Global Defense Spending at All-Time High
Amid escalating geopolitical tensions, global defense spending reached an all-time high of $2.72 trillion in 2024, according to the Stockholm International Peace Research Institute (SIPRI). This marks a 9.4% year-over-year increase — the sharpest annual rise since the Cold War era.
The top five spenders — the United States, China, Russia, Germany and India — accounted for 60% of the global defense budget, reflecting a high concentration of military outlays.

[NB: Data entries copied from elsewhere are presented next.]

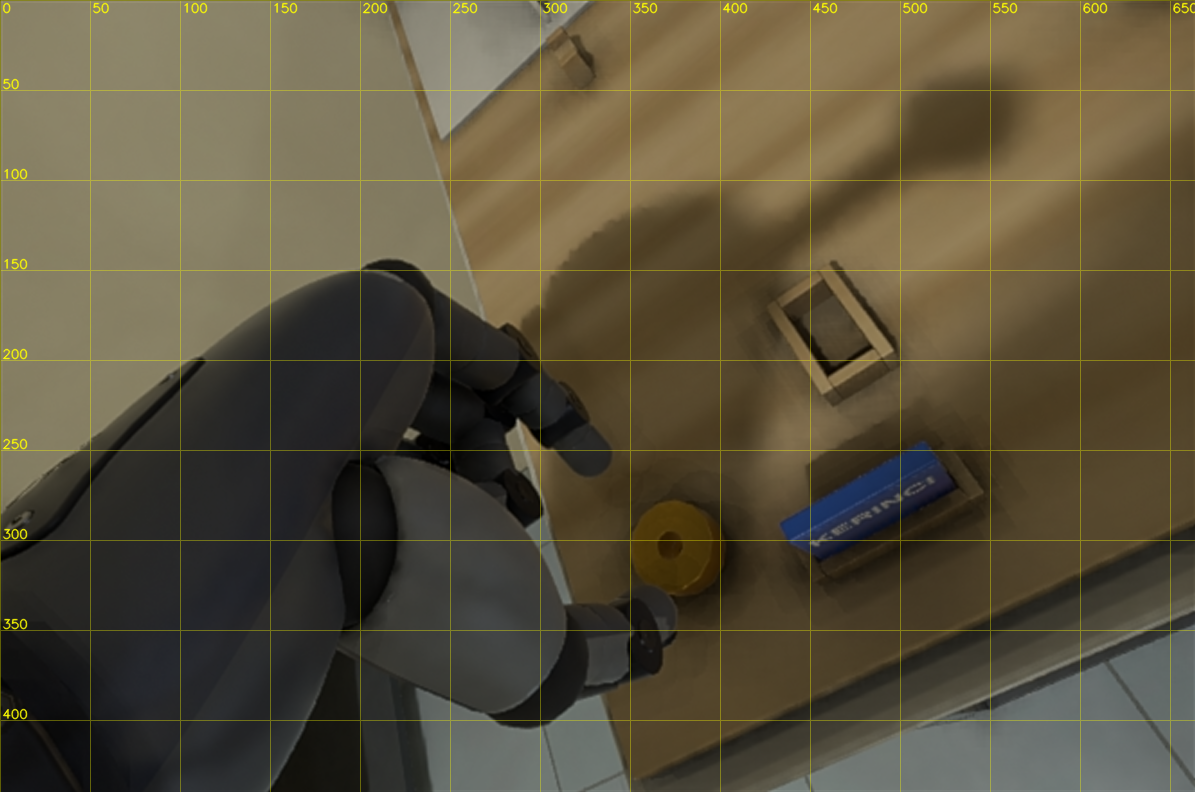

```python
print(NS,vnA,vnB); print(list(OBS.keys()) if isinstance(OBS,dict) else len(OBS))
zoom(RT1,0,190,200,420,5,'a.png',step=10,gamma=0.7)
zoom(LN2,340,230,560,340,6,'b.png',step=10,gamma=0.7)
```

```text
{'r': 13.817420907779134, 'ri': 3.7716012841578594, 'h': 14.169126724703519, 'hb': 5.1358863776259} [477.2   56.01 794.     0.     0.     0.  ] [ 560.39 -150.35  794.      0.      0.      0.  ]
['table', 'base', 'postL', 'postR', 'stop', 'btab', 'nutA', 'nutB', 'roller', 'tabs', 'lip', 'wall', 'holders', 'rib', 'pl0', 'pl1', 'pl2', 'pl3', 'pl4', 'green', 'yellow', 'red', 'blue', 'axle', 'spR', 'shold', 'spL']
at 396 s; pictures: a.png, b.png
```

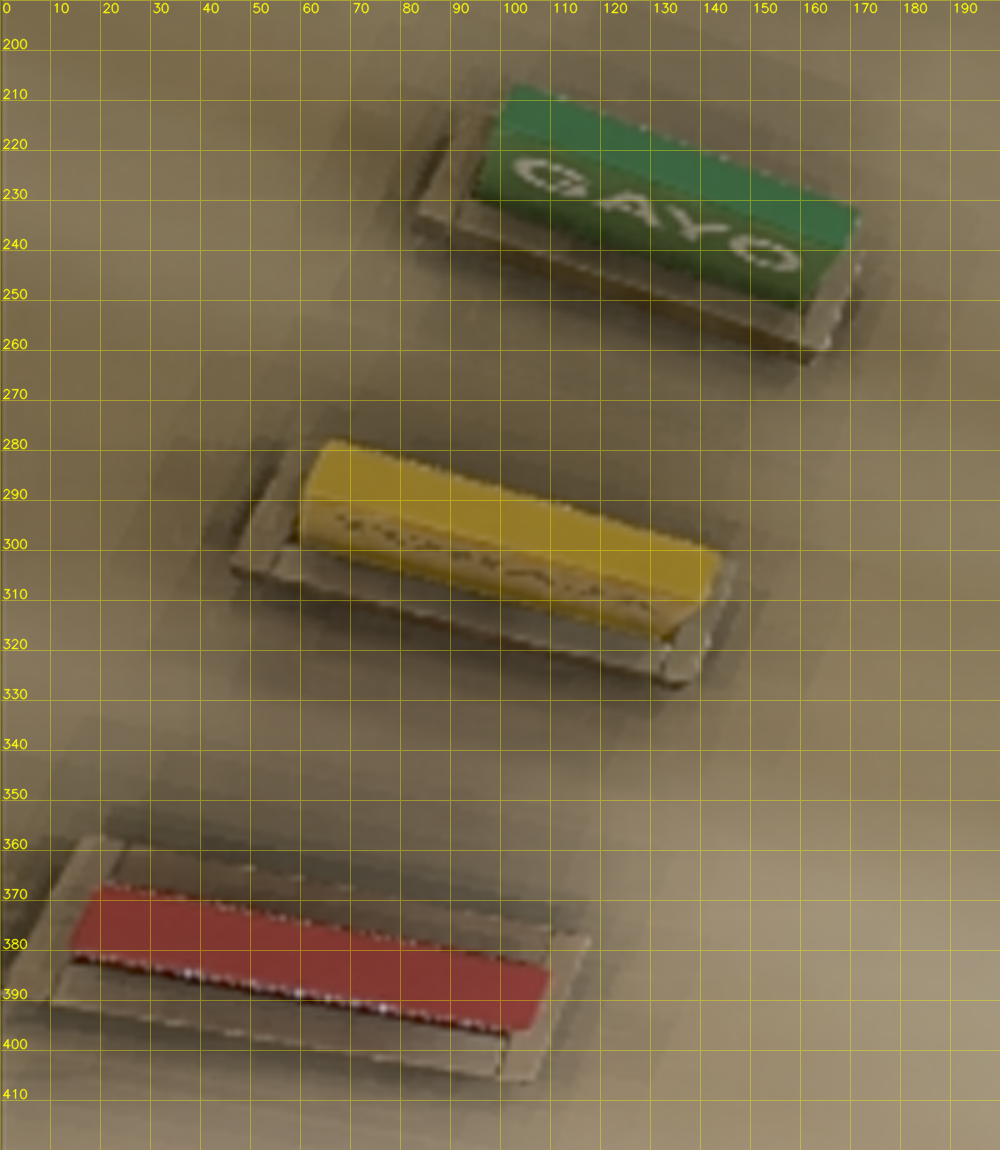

U.S. military expenditure grew by 5.7%, reaching $997 billion and accounting for 37% of total global defense spending.
Note that global defense spending tends to remain resilient in the coming days — despite tariff-led economic downturns — due to ongoing geopolitical tensions, government commitments and national security priorities.
Let’s delve a little deeper.
Ongoing Hostilities Between Iran and Israel
Iran and Israel have continued exchanging fire for a sixth consecutive day, as tensions rise across the region. The sustained hostilities follow a high-level security meeting convened by U.S. President Donald Trump, intensifying speculation that Washington may soon take a more active role in the conflict.
On June 17, President Trump met with his national security team in Washington for over an hour to assess the escalating crisis. Following the meeting, Trump held a phone conversation with Israeli Prime Minister Benjamin Netanyahu, according to a White House official.
However, the United States has so far refrained from launching its own attacks. The administration maintains that U.S. involvement is currently limited to missile defense support for Israel. Trump demands "unconditional surrender" of Iran in terms of nuclear advancements.
Upbeat Earnings Prospects
Total S&P 500 earnings for the June quarter are expected to be up 5.2% from the same period last year on 3.8% higher revenues. Q2 earnings estimates for 14 of the 16 Zacks sectors have come down since the quarter got underway, with Aerospace and Utilities being the only sectors whose estimates have moved higher, as quoted on the Earnings Trends issued on June 11, 2025.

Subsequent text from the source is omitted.